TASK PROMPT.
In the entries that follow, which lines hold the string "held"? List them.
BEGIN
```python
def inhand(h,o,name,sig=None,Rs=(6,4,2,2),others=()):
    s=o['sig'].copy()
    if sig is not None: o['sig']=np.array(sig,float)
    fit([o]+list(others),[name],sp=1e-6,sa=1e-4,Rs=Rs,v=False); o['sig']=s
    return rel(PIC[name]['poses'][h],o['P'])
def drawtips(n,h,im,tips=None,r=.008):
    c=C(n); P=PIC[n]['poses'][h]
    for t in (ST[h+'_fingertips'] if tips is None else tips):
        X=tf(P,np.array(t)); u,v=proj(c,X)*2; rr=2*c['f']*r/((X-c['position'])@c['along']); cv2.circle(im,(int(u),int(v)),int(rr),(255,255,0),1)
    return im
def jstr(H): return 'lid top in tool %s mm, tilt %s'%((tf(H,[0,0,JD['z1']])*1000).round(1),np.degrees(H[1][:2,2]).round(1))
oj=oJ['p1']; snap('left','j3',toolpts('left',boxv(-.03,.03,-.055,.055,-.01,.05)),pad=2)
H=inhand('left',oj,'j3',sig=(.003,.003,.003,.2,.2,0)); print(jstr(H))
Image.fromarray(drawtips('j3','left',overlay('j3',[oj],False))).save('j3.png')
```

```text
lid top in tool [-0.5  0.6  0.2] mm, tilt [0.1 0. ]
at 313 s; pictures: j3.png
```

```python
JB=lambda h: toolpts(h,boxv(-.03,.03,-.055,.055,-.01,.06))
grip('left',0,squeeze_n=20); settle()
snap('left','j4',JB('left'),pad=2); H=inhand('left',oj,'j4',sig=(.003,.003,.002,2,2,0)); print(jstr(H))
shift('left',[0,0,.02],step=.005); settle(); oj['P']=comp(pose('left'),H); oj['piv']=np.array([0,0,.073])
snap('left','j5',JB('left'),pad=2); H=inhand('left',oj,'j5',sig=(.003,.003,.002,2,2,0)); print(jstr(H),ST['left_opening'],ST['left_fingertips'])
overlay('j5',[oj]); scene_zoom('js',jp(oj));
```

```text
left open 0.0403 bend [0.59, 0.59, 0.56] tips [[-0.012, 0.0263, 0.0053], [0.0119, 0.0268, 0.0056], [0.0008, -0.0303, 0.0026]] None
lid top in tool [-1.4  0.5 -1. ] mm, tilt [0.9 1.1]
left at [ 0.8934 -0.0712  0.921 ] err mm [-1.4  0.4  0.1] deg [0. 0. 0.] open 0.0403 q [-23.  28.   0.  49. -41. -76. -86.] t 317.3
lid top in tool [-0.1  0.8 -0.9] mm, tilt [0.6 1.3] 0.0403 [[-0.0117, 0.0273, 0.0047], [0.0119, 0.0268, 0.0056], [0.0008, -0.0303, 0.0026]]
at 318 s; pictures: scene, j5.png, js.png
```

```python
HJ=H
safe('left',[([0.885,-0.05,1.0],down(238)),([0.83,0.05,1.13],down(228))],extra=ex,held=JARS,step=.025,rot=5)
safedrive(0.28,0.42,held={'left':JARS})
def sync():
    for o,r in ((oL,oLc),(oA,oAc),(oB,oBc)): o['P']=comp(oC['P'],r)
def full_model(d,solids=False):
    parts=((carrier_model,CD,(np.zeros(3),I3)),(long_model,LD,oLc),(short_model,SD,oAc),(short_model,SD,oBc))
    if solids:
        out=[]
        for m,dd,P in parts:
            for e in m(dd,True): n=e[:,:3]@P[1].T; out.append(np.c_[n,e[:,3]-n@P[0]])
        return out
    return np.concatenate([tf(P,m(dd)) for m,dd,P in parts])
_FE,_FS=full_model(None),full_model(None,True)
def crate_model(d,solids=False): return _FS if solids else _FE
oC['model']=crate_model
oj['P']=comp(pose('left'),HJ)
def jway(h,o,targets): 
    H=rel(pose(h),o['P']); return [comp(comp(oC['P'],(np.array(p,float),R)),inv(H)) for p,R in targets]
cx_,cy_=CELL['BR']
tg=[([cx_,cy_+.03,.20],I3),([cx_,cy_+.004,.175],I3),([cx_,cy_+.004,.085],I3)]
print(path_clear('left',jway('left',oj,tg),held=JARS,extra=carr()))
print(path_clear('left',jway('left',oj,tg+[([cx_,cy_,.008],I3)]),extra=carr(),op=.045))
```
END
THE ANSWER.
safe('left',[([0.885,-0.05,1.0],down(238)),([0.83,0.05,1.13],down(228))],extra=ex,held=JARS,step=.025,rot=5)
safedrive(0.28,0.42,held={'left':JARS})
print(path_clear('left',jway('left',oj,tg),held=JARS,extra=carr()))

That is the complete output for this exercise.